Caucasus: Apr '08

IWPR radio report helps bring about compensation for Batumi residents whose property was demolished.

Caucasus: Apr '08

IWPR radio report helps bring about compensation for Batumi residents whose property was demolished.

Sunday, 1 June, 2008
IWPR

IWPR

Institute for War & Peace Reporting

A report on an IWPR-produced Georgian radio magazine programme highlighting the demolition of private property by the authorities in the Ajara region resulted in compensation payments for those who lost out.



The Batumi authorities ordered the dismantlement of all privately-owned garages in the city – with over 1000 of them destroyed in the course of several months.



Angry owners demanded that the authorities replace their garages or pay compensation – but officials paid no heed to their protests.



Bacho Gurabanidze, who works for the Accent programme, was the first local reporter to take an interest in the controversy. His report caused a stir in both the local and national media.



“As a result, Batumi’s [authorities] issued an order to pay compensation worth 1000 laris (690 dollars) to each Batumi resident, whose garage had been dismantled,” said Gurabanidze. “Unfortunately, they categorically refused to rebuild the garages, saying the structures made the city look ugly.”



“The local authorities did not even bother to respond to our protests,” said Batumi resident Lida Margalitadze. “But for the IWPR journalists, we would never have been given compensation.”



“A garage in Batumi costs 1,500 dollars on average, but a thousand laris is better than nothing,” said Elena Zatonskaya, who lives in the Ajara capital.



Last month, a journalist working for Accent played a unique role in facilitating local justice when he was asked to give a voice to a community in the mountainous north of Georgia which was in dispute with the police.

The reporter, Roman Kevkhishvili, recalled how he received a phone call out of the blue from representatives of the Kist ethnic minority in Duisi, a village in the Pankisi Gorge.
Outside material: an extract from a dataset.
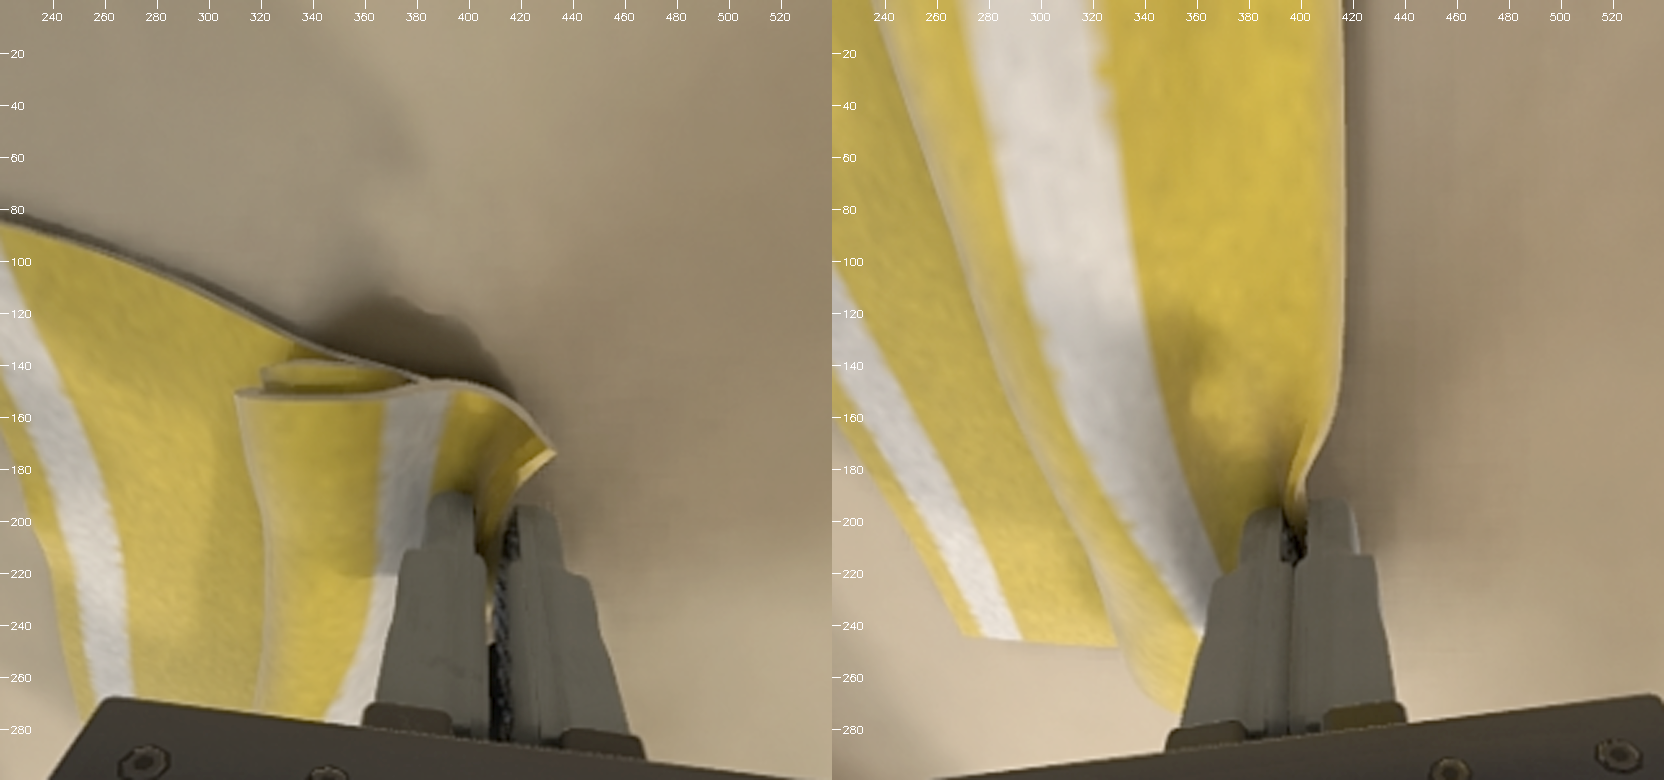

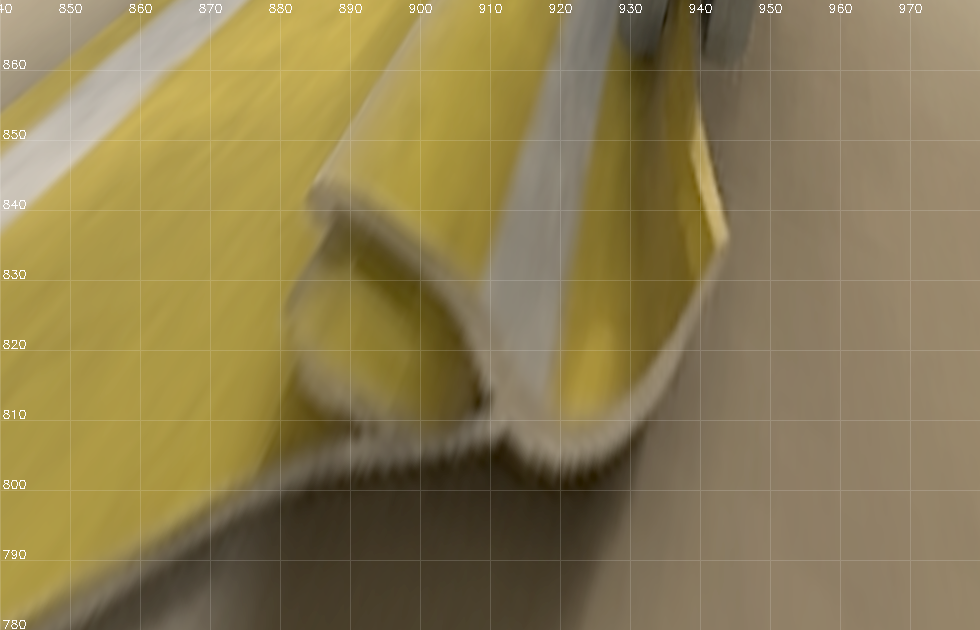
“The Pankisi Gorge is far from safe in terms of the crime situation, but I was overwhelmed by curiosity so I went to Duisi,” he said. “I was immediately taken to a meeting of the local elders. They were discussing a case involving two of the community’s members – Gia Khangoshvili, who had been accused of robbing Dutch journalists who had come to Pankisi last month to film a documentary; and the man who testified against him, Guram Margoshvili.”



Kevkhishvili was surprised to be invited along as an outsider to observe such a delicate internal affair being dealt with in traditional fashion within the Kist community. The Kists had brought him in the hope that his reporting would highlight their concerns about Khangoshvili’s arrest, concerns which they felt had been ignored by the police.